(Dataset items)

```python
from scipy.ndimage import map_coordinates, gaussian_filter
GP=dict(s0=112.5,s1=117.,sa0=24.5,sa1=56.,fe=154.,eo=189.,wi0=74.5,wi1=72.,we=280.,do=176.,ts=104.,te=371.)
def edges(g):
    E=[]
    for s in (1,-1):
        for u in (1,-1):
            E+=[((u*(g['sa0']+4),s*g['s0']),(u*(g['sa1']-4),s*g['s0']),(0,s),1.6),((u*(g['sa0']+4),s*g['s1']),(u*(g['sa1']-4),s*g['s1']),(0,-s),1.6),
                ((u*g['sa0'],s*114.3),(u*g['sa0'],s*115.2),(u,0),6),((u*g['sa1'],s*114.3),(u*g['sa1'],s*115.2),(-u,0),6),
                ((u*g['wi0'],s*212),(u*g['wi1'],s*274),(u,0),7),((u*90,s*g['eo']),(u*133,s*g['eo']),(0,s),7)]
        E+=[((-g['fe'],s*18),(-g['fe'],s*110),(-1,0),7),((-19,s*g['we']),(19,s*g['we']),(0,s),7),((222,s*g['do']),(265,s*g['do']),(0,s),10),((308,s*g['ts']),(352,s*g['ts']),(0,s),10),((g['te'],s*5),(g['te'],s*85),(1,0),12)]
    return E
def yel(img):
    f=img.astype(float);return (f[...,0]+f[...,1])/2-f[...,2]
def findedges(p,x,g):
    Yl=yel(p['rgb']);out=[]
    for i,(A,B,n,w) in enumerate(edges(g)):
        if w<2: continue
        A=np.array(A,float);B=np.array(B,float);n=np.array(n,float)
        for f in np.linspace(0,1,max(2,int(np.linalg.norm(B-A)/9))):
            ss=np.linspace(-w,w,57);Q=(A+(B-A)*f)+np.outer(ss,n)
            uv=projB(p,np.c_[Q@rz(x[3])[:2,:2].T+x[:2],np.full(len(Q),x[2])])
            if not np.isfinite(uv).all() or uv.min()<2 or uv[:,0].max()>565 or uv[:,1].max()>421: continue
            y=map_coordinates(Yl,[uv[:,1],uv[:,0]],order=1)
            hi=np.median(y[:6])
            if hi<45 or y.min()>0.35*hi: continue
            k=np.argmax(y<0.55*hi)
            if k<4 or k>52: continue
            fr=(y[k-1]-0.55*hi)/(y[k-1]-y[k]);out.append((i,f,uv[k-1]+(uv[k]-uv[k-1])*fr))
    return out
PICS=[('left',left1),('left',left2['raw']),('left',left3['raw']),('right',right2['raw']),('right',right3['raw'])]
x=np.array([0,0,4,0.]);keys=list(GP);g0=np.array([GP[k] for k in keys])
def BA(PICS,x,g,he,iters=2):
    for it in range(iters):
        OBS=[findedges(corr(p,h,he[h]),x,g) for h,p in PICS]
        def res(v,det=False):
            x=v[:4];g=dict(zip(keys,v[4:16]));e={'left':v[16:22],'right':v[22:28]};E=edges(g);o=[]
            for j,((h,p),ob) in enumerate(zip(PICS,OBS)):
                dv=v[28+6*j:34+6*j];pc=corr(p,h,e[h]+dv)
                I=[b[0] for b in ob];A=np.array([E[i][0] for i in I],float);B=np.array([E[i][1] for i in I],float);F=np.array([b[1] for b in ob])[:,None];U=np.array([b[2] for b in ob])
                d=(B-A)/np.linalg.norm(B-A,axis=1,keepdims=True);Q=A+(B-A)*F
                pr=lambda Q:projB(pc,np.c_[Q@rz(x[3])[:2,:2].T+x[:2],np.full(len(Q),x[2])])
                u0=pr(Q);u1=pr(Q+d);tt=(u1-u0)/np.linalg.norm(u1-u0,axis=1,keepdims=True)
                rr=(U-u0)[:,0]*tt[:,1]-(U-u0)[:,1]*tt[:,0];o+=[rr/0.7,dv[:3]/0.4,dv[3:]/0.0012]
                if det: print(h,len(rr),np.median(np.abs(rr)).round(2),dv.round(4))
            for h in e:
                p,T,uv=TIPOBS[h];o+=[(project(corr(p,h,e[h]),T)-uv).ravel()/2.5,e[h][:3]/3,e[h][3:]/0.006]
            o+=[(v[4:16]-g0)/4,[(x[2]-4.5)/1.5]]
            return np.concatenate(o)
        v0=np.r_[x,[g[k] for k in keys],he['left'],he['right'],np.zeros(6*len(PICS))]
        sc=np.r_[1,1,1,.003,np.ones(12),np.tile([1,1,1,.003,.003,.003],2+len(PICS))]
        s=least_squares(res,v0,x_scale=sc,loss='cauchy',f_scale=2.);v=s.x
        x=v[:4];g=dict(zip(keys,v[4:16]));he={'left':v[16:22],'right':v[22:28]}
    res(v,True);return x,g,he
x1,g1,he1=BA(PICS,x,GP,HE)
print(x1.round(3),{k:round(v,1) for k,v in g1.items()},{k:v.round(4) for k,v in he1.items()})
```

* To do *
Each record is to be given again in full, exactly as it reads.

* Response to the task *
```python
from scipy.ndimage import map_coordinates, gaussian_filter
GP=dict(s0=112.5,s1=117.,sa0=24.5,sa1=56.,fe=154.,eo=189.,wi0=74.5,wi1=72.,we=280.,do=176.,ts=104.,te=371.)
def edges(g):
    E=[]
    for s in (1,-1):
        for u in (1,-1):
            E+=[((u*(g['sa0']+4),s*g['s0']),(u*(g['sa1']-4),s*g['s0']),(0,s),1.6),((u*(g['sa0']+4),s*g['s1']),(u*(g['sa1']-4),s*g['s1']),(0,-s),1.6),
                ((u*g['sa0'],s*114.3),(u*g['sa0'],s*115.2),(u,0),6),((u*g['sa1'],s*114.3),(u*g['sa1'],s*115.2),(-u,0),6),
                ((u*g['wi0'],s*212),(u*g['wi1'],s*274),(u,0),7),((u*90,s*g['eo']),(u*133,s*g['eo']),(0,s),7)]
        E+=[((-g['fe'],s*18),(-g['fe'],s*110),(-1,0),7),((-19,s*g['we']),(19,s*g['we']),(0,s),7),((222,s*g['do']),(265,s*g['do']),(0,s),10),((308,s*g['ts']),(352,s*g['ts']),(0,s),10),((g['te'],s*5),(g['te'],s*85),(1,0),12)]
    return E
def yel(img):
    f=img.astype(float);return (f[...,0]+f[...,1])/2-f[...,2]
def findedges(p,x,g):
    Yl=yel(p['rgb']);out=[]
    for i,(A,B,n,w) in enumerate(edges(g)):
        if w<2: continue
        A=np.array(A,float);B=np.array(B,float);n=np.array(n,float)
        for f in np.linspace(0,1,max(2,int(np.linalg.norm(B-A)/9))):
            ss=np.linspace(-w,w,57);Q=(A+(B-A)*f)+np.outer(ss,n)
            uv=projB(p,np.c_[Q@rz(x[3])[:2,:2].T+x[:2],np.full(len(Q),x[2])])
            if not np.isfinite(uv).all() or uv.min()<2 or uv[:,0].max()>565 or uv[:,1].max()>421: continue
            y=map_coordinates(Yl,[uv[:,1],uv[:,0]],order=1)
            hi=np.median(y[:6])
            if hi<45 or y.min()>0.35*hi: continue
            k=np.argmax(y<0.55*hi)
            if k<4 or k>52: continue
            fr=(y[k-1]-0.55*hi)/(y[k-1]-y[k]);out.append((i,f,uv[k-1]+(uv[k]-uv[k-1])*fr))
    return out
PICS=[('left',left1),('left',left2['raw']),('left',left3['raw']),('right',right2['raw']),('right',right3['raw'])]
x=np.array([0,0,4,0.]);keys=list(GP);g0=np.array([GP[k] for k in keys])
def BA(PICS,x,g,he,iters=2):
    for it in range(iters):
        OBS=[findedges(corr(p,h,he[h]),x,g) for h,p in PICS]
        def res(v,det=False):
            x=v[:4];g=dict(zip(keys,v[4:16]));e={'left':v[16:22],'right':v[22:28]};E=edges(g);o=[]
            for j,((h,p),ob) in enumerate(zip(PICS,OBS)):
                dv=v[28+6*j:34+6*j];pc=corr(p,h,e[h]+dv)
                I=[b[0] for b in ob];A=np.array([E[i][0] for i in I],float);B=np.array([E[i][1] for i in I],float);F=np.array([b[1] for b in ob])[:,None];U=np.array([b[2] for b in ob])
                d=(B-A)/np.linalg.norm(B-A,axis=1,keepdims=True);Q=A+(B-A)*F
                pr=lambda Q:projB(pc,np.c_[Q@rz(x[3])[:2,:2].T+x[:2],np.full(len(Q),x[2])])
                u0=pr(Q);u1=pr(Q+d);tt=(u1-u0)/np.linalg.norm(u1-u0,axis=1,keepdims=True)
                rr=(U-u0)[:,0]*tt[:,1]-(U-u0)[:,1]*tt[:,0];o+=[rr/0.7,dv[:3]/0.4,dv[3:]/0.0012]
                if det: print(h,len(rr),np.median(np.abs(rr)).round(2),dv.round(4))
            for h in e:
                p,T,uv=TIPOBS[h];o+=[(project(corr(p,h,e[h]),T)-uv).ravel()/2.5,e[h][:3]/3,e[h][3:]/0.006]
            o+=[(v[4:16]-g0)/4,[(x[2]-4.5)/1.5]]
            return np.concatenate(o)
        v0=np.r_[x,[g[k] for k in keys],he['left'],he['right'],np.zeros(6*len(PICS))]
        sc=np.r_[1,1,1,.003,np.ones(12),np.tile([1,1,1,.003,.003,.003],2+len(PICS))]
        s=least_squares(res,v0,x_scale=sc,loss='cauchy',f_scale=2.);v=s.x
        x=v[:4];g=dict(zip(keys,v[4:16]));he={'left':v[16:22],'right':v[22:28]}
    res(v,True);return x,g,he
x1,g1,he1=BA(PICS,x,GP,HE)
print(x1.round(3),{k:round(v,1) for k,v in g1.items()},{k:v.round(4) for k,v in he1.items()})
```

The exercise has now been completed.